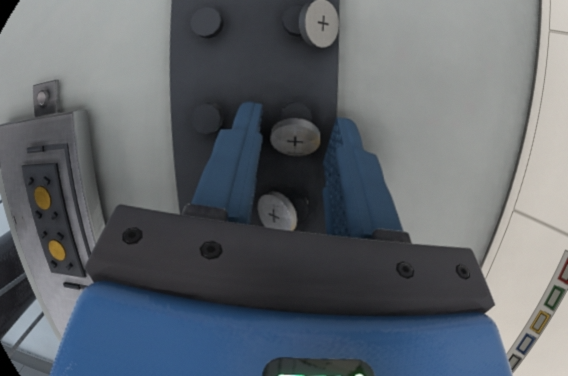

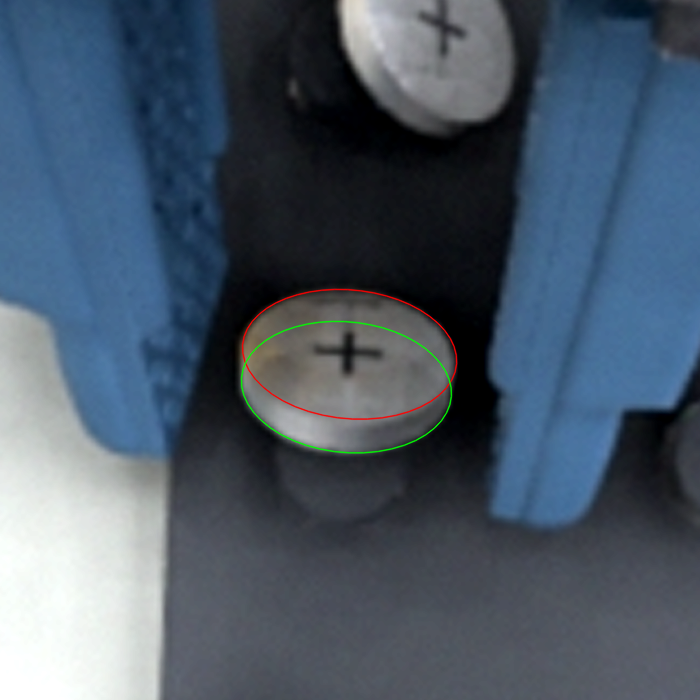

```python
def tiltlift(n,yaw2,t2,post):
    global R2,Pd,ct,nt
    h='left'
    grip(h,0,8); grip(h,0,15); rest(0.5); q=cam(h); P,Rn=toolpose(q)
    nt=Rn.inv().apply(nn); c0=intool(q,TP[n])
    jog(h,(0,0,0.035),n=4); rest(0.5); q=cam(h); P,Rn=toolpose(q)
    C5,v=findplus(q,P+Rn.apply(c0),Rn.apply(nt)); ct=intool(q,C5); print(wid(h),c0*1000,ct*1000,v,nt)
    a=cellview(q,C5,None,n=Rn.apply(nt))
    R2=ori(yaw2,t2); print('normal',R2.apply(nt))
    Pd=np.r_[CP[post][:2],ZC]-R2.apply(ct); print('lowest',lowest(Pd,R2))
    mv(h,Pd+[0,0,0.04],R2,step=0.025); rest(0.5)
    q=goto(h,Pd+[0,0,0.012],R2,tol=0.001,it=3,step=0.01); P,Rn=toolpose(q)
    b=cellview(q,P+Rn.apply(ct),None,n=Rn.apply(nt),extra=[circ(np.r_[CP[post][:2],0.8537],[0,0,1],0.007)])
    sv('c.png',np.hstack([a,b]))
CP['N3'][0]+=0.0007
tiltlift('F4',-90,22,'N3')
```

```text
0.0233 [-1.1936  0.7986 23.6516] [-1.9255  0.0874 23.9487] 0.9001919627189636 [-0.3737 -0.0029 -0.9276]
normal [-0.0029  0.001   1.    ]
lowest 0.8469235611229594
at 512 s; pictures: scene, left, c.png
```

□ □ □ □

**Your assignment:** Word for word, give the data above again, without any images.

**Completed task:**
```python
def tiltlift(n,yaw2,t2,post):
    global R2,Pd,ct,nt
    h='left'
    grip(h,0,8); grip(h,0,15); rest(0.5); q=cam(h); P,Rn=toolpose(q)
    nt=Rn.inv().apply(nn); c0=intool(q,TP[n])
    jog(h,(0,0,0.035),n=4); rest(0.5); q=cam(h); P,Rn=toolpose(q)
    C5,v=findplus(q,P+Rn.apply(c0),Rn.apply(nt)); ct=intool(q,C5); print(wid(h),c0*1000,ct*1000,v,nt)
    a=cellview(q,C5,None,n=Rn.apply(nt))
    R2=ori(yaw2,t2); print('normal',R2.apply(nt))
    Pd=np.r_[CP[post][:2],ZC]-R2.apply(ct); print('lowest',lowest(Pd,R2))
    mv(h,Pd+[0,0,0.04],R2,step=0.025); rest(0.5)
    q=goto(h,Pd+[0,0,0.012],R2,tol=0.001,it=3,step=0.01); P,Rn=toolpose(q)
    b=cellview(q,P+Rn.apply(ct),None,n=Rn.apply(nt),extra=[circ(np.r_[CP[post][:2],0.8537],[0,0,1],0.007)])
    sv('c.png',np.hstack([a,b]))
CP['N3'][0]+=0.0007
tiltlift('F4',-90,22,'N3')
```

```text
0.0233 [-1.1936  0.7986 23.6516] [-1.9255  0.0874 23.9487] 0.9001919627189636 [-0.3737 -0.0029 -0.9276]
normal [-0.0029  0.001   1.    ]
lowest 0.8469235611229594
at 512 s; pictures: scene, left, c.png
```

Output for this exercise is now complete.